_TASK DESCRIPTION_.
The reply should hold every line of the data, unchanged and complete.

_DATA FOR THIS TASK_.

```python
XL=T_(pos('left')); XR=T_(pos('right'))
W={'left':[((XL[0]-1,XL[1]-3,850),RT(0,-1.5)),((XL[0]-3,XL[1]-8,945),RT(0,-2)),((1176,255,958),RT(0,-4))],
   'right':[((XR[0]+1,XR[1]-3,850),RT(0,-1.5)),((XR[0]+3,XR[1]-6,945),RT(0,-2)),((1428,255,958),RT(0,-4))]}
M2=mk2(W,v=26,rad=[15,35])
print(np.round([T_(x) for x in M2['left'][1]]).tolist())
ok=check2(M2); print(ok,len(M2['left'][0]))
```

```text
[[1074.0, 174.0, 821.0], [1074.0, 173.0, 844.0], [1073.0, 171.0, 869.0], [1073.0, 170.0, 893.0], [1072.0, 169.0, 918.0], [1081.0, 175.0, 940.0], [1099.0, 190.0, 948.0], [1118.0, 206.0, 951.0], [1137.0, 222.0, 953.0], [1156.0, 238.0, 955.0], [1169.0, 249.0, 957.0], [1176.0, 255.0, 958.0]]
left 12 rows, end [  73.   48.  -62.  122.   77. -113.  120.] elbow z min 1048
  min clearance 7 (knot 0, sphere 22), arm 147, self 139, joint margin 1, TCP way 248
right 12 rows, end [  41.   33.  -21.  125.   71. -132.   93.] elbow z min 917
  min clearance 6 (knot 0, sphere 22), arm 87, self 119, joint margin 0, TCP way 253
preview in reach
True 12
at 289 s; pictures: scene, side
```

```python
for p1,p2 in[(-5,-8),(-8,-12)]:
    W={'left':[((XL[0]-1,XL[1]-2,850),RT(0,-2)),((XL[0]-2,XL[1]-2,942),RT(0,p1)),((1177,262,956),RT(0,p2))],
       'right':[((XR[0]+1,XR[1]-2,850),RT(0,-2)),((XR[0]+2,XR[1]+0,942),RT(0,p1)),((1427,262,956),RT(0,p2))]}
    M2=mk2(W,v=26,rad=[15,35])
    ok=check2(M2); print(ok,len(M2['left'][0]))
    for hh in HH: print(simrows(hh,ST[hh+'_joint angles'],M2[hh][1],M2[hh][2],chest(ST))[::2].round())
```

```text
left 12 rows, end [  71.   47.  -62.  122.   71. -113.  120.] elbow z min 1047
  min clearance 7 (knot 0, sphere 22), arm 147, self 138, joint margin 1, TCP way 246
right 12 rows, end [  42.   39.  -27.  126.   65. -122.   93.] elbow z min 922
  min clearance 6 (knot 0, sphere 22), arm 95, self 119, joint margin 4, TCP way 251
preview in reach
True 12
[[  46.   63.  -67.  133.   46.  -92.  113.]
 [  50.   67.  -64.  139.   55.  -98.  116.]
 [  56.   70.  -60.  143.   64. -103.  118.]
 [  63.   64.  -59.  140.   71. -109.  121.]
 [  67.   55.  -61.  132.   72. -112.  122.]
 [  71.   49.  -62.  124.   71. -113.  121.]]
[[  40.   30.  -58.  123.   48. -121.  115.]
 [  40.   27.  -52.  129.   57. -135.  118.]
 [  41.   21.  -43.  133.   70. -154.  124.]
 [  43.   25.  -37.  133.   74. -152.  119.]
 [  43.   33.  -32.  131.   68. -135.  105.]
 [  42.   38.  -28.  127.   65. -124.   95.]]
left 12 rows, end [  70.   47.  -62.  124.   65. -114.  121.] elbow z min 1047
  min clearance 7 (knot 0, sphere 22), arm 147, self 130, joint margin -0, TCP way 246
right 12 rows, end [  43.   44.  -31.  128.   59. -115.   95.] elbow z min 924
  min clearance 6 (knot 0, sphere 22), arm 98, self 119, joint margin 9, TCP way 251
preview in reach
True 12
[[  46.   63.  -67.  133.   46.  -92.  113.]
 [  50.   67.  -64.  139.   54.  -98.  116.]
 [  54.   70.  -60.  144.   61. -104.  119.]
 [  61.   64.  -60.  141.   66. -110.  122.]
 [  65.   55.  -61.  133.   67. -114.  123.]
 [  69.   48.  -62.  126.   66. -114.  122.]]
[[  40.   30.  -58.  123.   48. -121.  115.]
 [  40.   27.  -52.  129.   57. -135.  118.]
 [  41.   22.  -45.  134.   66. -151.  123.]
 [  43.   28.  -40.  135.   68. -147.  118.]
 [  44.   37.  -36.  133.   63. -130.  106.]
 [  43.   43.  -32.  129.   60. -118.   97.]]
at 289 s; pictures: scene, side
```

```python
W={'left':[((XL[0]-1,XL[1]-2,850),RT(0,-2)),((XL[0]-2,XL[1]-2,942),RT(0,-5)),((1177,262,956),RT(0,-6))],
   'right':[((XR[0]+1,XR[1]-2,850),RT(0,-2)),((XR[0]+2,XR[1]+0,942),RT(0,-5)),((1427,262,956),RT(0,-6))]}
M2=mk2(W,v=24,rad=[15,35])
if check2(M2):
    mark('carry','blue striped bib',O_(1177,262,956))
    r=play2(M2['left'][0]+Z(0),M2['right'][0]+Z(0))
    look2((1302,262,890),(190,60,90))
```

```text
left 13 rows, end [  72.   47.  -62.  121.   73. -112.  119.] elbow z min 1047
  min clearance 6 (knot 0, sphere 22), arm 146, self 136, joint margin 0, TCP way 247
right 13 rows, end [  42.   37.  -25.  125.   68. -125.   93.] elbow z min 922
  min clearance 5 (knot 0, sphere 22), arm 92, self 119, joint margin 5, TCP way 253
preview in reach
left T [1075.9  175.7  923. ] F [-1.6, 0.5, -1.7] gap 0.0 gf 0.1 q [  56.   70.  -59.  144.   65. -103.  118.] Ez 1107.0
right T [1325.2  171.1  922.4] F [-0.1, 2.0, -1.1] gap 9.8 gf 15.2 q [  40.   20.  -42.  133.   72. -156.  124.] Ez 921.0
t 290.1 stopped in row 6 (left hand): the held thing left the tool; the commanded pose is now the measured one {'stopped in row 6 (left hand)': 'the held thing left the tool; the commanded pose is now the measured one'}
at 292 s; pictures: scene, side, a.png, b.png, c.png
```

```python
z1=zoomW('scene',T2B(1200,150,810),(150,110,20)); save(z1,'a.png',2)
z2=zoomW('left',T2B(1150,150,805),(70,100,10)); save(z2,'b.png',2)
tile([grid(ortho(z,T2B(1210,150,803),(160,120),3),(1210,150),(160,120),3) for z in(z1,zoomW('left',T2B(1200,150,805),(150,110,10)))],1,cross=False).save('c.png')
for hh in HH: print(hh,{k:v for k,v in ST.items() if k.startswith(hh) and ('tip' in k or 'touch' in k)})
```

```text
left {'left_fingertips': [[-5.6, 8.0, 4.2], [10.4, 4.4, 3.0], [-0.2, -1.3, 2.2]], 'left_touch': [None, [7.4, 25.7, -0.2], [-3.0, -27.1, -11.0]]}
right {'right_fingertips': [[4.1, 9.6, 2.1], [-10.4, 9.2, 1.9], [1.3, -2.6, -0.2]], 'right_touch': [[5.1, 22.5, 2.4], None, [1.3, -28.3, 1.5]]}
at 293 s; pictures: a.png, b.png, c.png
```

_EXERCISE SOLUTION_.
```python
XL=T_(pos('left')); XR=T_(pos('right'))
W={'left':[((XL[0]-1,XL[1]-3,850),RT(0,-1.5)),((XL[0]-3,XL[1]-8,945),RT(0,-2)),((1176,255,958),RT(0,-4))],
   'right':[((XR[0]+1,XR[1]-3,850),RT(0,-1.5)),((XR[0]+3,XR[1]-6,945),RT(0,-2)),((1428,255,958),RT(0,-4))]}
M2=mk2(W,v=26,rad=[15,35])
print(np.round([T_(x) for x in M2['left'][1]]).tolist())
ok=check2(M2); print(ok,len(M2['left'][0]))
```

```text
[[1074.0, 174.0, 821.0], [1074.0, 173.0, 844.0], [1073.0, 171.0, 869.0], [1073.0, 170.0, 893.0], [1072.0, 169.0, 918.0], [1081.0, 175.0, 940.0], [1099.0, 190.0, 948.0], [1118.0, 206.0, 951.0], [1137.0, 222.0, 953.0], [1156.0, 238.0, 955.0], [1169.0, 249.0, 957.0], [1176.0, 255.0, 958.0]]
left 12 rows, end [  73.   48.  -62.  122.   77. -113.  120.] elbow z min 1048
  min clearance 7 (knot 0, sphere 22), arm 147, self 139, joint margin 1, TCP way 248
right 12 rows, end [  41.   33.  -21.  125.   71. -132.   93.] elbow z min 917
  min clearance 6 (knot 0, sphere 22), arm 87, self 119, joint margin 0, TCP way 253
preview in reach
True 12
at 289 s; pictures: scene, side
```

```python
for p1,p2 in[(-5,-8),(-8,-12)]:
    W={'left':[((XL[0]-1,XL[1]-2,850),RT(0,-2)),((XL[0]-2,XL[1]-2,942),RT(0,p1)),((1177,262,956),RT(0,p2))],
       'right':[((XR[0]+1,XR[1]-2,850),RT(0,-2)),((XR[0]+2,XR[1]+0,942),RT(0,p1)),((1427,262,956),RT(0,p2))]}
    M2=mk2(W,v=26,rad=[15,35])
    ok=check2(M2); print(ok,len(M2['left'][0]))
    for hh in HH: print(simrows(hh,ST[hh+'_joint angles'],M2[hh][1],M2[hh][2],chest(ST))[::2].round())
```

```text
left 12 rows, end [  71.   47.  -62.  122.   71. -113.  120.] elbow z min 1047
  min clearance 7 (knot 0, sphere 22), arm 147, self 138, joint margin 1, TCP way 246
right 12 rows, end [  42.   39.  -27.  126.   65. -122.   93.] elbow z min 922
  min clearance 6 (knot 0, sphere 22), arm 95, self 119, joint margin 4, TCP way 251
preview in reach
True 12
[[  46.   63.  -67.  133.   46.  -92.  113.]
 [  50.   67.  -64.  139.   55.  -98.  116.]
 [  56.   70.  -60.  143.   64. -103.  118.]
 [  63.   64.  -59.  140.   71. -109.  121.]
 [  67.   55.  -61.  132.   72. -112.  122.]
 [  71.   49.  -62.  124.   71. -113.  121.]]
[[  40.   30.  -58.  123.   48. -121.  115.]
 [  40.   27.  -52.  129.   57. -135.  118.]
 [  41.   21.  -43.  133.   70. -154.  124.]
 [  43.   25.  -37.  133.   74. -152.  119.]
 [  43.   33.  -32.  131.   68. -135.  105.]
 [  42.   38.  -28.  127.   65. -124.   95.]]
left 12 rows, end [  70.   47.  -62.  124.   65. -114.  121.] elbow z min 1047
  min clearance 7 (knot 0, sphere 22), arm 147, self 130, joint margin -0, TCP way 246
right 12 rows, end [  43.   44.  -31.  128.   59. -115.   95.] elbow z min 924
  min clearance 6 (knot 0, sphere 22), arm 98, self 119, joint margin 9, TCP way 251
preview in reach
True 12
[[  46.   63.  -67.  133.   46.  -92.  113.]
 [  50.   67.  -64.  139.   54.  -98.  116.]
 [  54.   70.  -60.  144.   61. -104.  119.]
 [  61.   64.  -60.  141.   66. -110.  122.]
 [  65.   55.  -61.  133.   67. -114.  123.]
 [  69.   48.  -62.  126.   66. -114.  122.]]
[[  40.   30.  -58.  123.   48. -121.  115.]
 [  40.   27.  -52.  129.   57. -135.  118.]
 [  41.   22.  -45.  134.   66. -151.  123.]
 [  43.   28.  -40.  135.   68. -147.  118.]
 [  44.   37.  -36.  133.   63. -130.  106.]
 [  43.   43.  -32.  129.   60. -118.   97.]]
at 289 s; pictures: scene, side
```

```python
W={'left':[((XL[0]-1,XL[1]-2,850),RT(0,-2)),((XL[0]-2,XL[1]-2,942),RT(0,-5)),((1177,262,956),RT(0,-6))],
   'right':[((XR[0]+1,XR[1]-2,850),RT(0,-2)),((XR[0]+2,XR[1]+0,942),RT(0,-5)),((1427,262,956),RT(0,-6))]}
M2=mk2(W,v=24,rad=[15,35])
if check2(M2):
    mark('carry','blue striped bib',O_(1177,262,956))
    r=play2(M2['left'][0]+Z(0),M2['right'][0]+Z(0))
    look2((1302,262,890),(190,60,90))
```

```text
left 13 rows, end [  72.   47.  -62.  121.   73. -112.  119.] elbow z min 1047
  min clearance 6 (knot 0, sphere 22), arm 146, self 136, joint margin 0, TCP way 247
right 13 rows, end [  42.   37.  -25.  125.   68. -125.   93.] elbow z min 922
  min clearance 5 (knot 0, sphere 22), arm 92, self 119, joint margin 5, TCP way 253
preview in reach
left T [1075.9  175.7  923. ] F [-1.6, 0.5, -1.7] gap 0.0 gf 0.1 q [  56.   70.  -59.  144.   65. -103.  118.] Ez 1107.0
right T [1325.2  171.1  922.4] F [-0.1, 2.0, -1.1] gap 9.8 gf 15.2 q [  40.   20.  -42.  133.   72. -156.  124.] Ez 921.0
t 290.1 stopped in row 6 (left hand): the held thing left the tool; the commanded pose is now the measured one {'stopped in row 6 (left hand)': 'the held thing left the tool; the commanded pose is now the measured one'}
at 292 s; pictures: scene, side, a.png, b.png, c.png
```

```python
z1=zoomW('scene',T2B(1200,150,810),(150,110,20)); save(z1,'a.png',2)
z2=zoomW('left',T2B(1150,150,805),(70,100,10)); save(z2,'b.png',2)
tile([grid(ortho(z,T2B(1210,150,803),(160,120),3),(1210,150),(160,120),3) for z in(z1,zoomW('left',T2B(1200,150,805),(150,110,10)))],1,cross=False).save('c.png')
for hh in HH: print(hh,{k:v for k,v in ST.items() if k.startswith(hh) and ('tip' in k or 'touch' in k)})
```

```text
left {'left_fingertips': [[-5.6, 8.0, 4.2], [10.4, 4.4, 3.0], [-0.2, -1.3, 2.2]], 'left_touch': [None, [7.4, 25.7, -0.2], [-3.0, -27.1, -11.0]]}
right {'right_fingertips': [[4.1, 9.6, 2.1], [-10.4, 9.2, 1.9], [1.3, -2.6, -0.2]], 'right_touch': [[5.1, 22.5, 2.4], None, [1.3, -28.3, 1.5]]}
at 293 s; pictures: a.png, b.png, c.png
```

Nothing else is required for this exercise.